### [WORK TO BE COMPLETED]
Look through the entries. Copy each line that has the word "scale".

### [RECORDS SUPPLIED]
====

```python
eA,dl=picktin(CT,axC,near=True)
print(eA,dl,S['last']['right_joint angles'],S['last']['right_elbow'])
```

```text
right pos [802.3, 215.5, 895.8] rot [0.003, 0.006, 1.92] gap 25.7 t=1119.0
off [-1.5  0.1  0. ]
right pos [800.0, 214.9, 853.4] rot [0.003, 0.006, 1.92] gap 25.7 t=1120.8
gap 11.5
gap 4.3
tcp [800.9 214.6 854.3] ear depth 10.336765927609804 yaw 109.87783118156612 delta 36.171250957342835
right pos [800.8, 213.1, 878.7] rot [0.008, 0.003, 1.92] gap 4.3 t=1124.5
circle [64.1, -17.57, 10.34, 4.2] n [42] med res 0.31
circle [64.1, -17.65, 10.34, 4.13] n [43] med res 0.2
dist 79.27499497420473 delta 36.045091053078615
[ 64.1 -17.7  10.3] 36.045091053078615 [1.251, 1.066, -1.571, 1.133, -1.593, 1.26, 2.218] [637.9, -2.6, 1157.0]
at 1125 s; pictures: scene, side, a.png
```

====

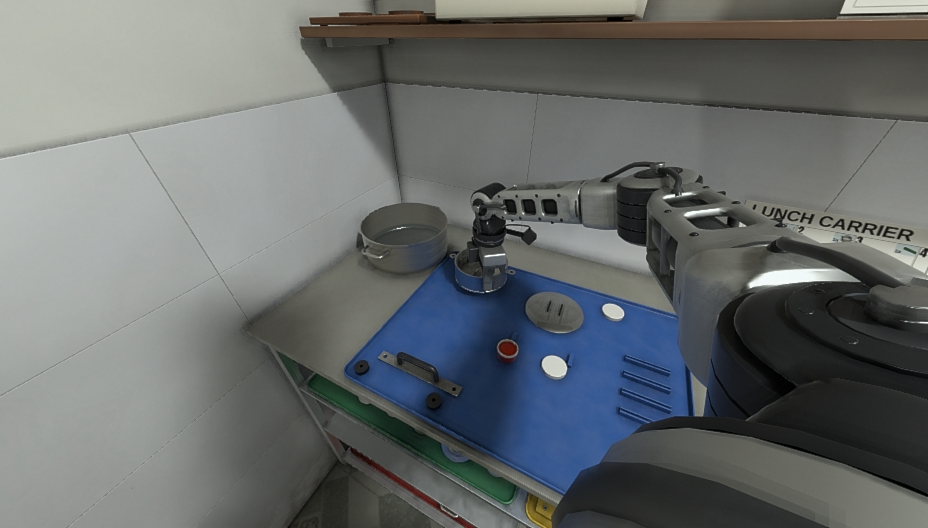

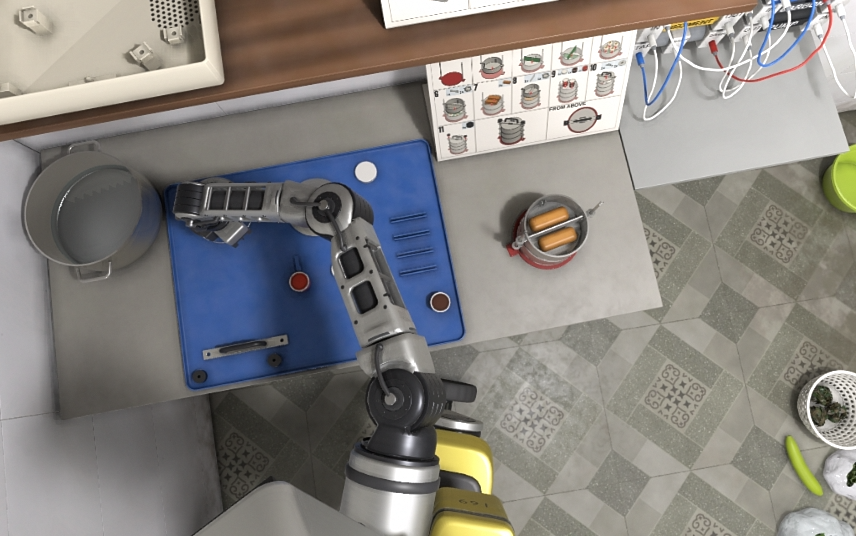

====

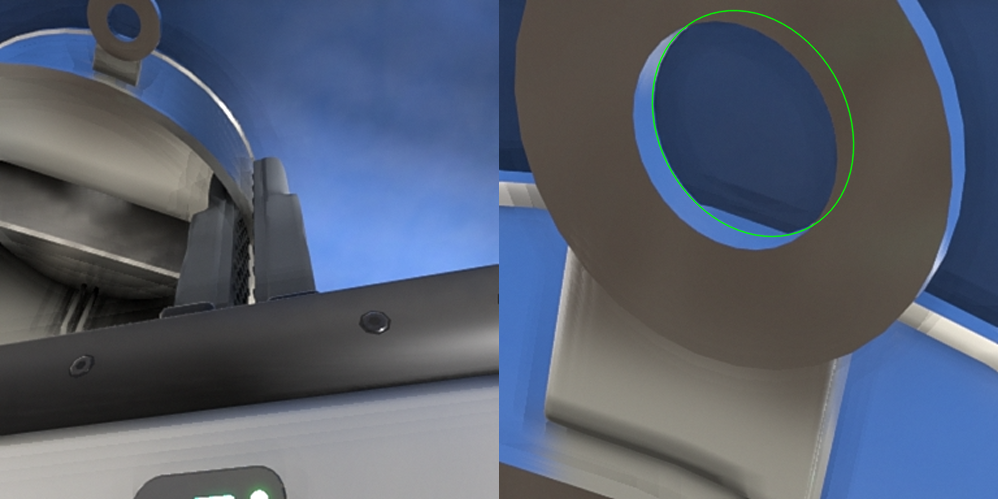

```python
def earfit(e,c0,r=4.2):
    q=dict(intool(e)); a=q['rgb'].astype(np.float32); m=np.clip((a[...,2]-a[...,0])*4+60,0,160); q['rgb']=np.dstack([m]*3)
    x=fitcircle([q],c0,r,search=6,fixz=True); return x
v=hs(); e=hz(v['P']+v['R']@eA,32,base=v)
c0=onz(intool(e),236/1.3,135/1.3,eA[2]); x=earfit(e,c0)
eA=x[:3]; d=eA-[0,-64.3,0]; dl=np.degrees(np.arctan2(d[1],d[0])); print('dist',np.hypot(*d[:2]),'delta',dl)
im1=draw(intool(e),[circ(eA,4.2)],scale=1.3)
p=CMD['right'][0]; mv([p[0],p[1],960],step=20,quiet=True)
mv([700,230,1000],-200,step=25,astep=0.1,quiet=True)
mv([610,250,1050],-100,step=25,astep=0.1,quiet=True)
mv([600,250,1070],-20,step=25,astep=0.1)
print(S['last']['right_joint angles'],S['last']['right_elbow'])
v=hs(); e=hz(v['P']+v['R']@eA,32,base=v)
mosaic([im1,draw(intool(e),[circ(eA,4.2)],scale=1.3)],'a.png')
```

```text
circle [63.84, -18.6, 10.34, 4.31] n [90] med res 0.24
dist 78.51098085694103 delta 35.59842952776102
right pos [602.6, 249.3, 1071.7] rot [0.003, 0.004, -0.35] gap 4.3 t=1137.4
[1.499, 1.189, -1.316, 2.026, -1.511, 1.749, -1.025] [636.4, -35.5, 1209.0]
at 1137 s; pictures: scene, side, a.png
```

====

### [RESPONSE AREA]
im1=draw(intool(e),[circ(eA,4.2)],scale=1.3)
mosaic([im1,draw(intool(e),[circ(eA,4.2)],scale=1.3)],'a.png')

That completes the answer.